Hindu religious leaders and pontiffs waded into the issue as well.


Pandit Govind Mishra of Vrindavan in western Uttar Pradesh told Article 14 that  Hindu scriptures clearly state that it is a woman's duty “to provide eternal happiness to her husband”.


“There is no place for a term like 'rape' in a marriage,” Mishra said. “If the husband is working all day, earning money for the family, then how can a wife deny him pleasure?”

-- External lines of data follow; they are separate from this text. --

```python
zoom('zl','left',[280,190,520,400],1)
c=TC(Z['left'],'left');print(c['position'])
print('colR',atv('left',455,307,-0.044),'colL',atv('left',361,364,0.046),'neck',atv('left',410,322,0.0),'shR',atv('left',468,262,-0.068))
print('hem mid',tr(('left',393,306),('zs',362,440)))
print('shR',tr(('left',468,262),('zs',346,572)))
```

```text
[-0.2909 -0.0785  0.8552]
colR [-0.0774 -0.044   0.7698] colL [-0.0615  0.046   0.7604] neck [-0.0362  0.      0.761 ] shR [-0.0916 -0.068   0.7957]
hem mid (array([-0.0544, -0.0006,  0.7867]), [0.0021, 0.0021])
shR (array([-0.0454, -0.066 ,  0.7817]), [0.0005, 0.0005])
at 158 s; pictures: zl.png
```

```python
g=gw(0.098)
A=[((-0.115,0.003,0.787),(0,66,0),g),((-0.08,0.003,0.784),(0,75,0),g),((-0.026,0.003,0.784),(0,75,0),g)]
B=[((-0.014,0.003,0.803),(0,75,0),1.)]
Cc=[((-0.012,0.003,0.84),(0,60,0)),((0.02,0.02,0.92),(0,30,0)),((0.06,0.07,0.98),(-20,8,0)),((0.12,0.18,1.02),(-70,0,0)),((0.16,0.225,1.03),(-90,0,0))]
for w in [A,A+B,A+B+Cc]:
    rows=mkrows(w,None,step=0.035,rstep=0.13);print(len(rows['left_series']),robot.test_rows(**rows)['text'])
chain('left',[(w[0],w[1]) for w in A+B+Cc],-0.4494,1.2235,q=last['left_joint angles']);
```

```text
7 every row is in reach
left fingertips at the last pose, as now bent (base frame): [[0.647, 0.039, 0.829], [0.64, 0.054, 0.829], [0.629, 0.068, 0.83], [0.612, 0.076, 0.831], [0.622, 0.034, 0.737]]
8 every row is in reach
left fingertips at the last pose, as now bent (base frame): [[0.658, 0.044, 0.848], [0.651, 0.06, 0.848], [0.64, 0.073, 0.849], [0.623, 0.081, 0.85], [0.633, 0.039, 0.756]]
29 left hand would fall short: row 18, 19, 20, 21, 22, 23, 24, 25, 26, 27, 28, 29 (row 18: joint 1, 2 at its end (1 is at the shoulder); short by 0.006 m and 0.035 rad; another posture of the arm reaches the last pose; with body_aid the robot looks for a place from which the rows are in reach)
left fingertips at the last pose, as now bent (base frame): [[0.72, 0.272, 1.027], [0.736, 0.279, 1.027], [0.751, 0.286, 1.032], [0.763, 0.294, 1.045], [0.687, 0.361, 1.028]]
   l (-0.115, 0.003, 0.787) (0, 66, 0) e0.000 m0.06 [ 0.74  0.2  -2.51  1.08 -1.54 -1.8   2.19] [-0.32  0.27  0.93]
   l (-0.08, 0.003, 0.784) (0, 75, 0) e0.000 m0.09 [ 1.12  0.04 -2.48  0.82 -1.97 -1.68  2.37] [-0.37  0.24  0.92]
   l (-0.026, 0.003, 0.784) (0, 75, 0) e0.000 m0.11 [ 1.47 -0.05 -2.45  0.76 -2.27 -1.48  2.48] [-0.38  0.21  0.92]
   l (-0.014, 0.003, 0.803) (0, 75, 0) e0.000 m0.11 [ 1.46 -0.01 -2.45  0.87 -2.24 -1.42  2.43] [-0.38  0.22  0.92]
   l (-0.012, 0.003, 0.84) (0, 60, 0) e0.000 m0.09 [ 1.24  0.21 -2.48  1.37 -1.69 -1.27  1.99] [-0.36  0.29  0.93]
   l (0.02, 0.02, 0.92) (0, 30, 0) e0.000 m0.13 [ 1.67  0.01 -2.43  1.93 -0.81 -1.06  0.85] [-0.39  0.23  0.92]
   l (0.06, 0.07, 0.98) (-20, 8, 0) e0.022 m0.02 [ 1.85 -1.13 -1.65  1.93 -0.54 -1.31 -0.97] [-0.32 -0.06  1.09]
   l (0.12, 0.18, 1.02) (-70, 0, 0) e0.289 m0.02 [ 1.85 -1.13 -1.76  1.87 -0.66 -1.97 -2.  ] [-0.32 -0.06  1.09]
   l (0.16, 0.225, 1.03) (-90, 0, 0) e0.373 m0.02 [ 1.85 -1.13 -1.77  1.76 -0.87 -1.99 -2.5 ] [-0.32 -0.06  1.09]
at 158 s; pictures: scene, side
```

Asked about the wife’s consent, he said she is “equivalent to a vaishya (sex worker) when it comes to providing sexual pleasure” to the husband. “There is no place for denial here.”


Article 14 spoke to Supreme Court advocate and solicitor in England and Wales, Sanam Singh, about the government of India’s stand on the subject. “When the Indian government looks up to foreign countries like the UK, the US and Australia for developmental plans,” she said, “why is the same government reluctant to criminalise marital rape when these countries did so back in the nineties?”


Misogyny On Facebook And Instagram Too


The online misogyny prompted by Indian courts mulling the subject of marital rape was not limited to Twitter. On Facebook and Instagram too, users reacted with slurs and displays of toxic masculinity.


@MGTOWIndia, a Facebook page with more than 3,000 followers, posted several pieces portraying women as gold diggers. The posts also targeted men who the page claimed were trying to be ‘simps’—a social media colloquialism to refer to men who show a great deal of sympathy and attention to women.


One post showing a composite image of women photographed before and after wearing bridal make-up was captioned “fraud” by the page administrator.


On 24 December 2021, the page posted a picture with the caption ‘Follow @MGTOWIndia and save your house’. The picture depicted a woman as a hand grenade—once you remove the ring, the house turns to dust.


In another post on 23 March, the page outraged against women enjoying the right to live in their parents-in-law’s home under the Protection of Women From Domestic Violence Act, 2005.


Another Facebook page, @NCMIndiaa, Council For Men Affairs, has 4.9 stars on its profile with the designation ‘marriage counselor’, that has earlier posted about women seeking dowry, has also targetted the Aam Aadmi Party for its chief ministers in Delhi and Punjab seeking financial assistance from the union government.


(Samriddhi Sakunia is an independent journalist based in New Delhi.)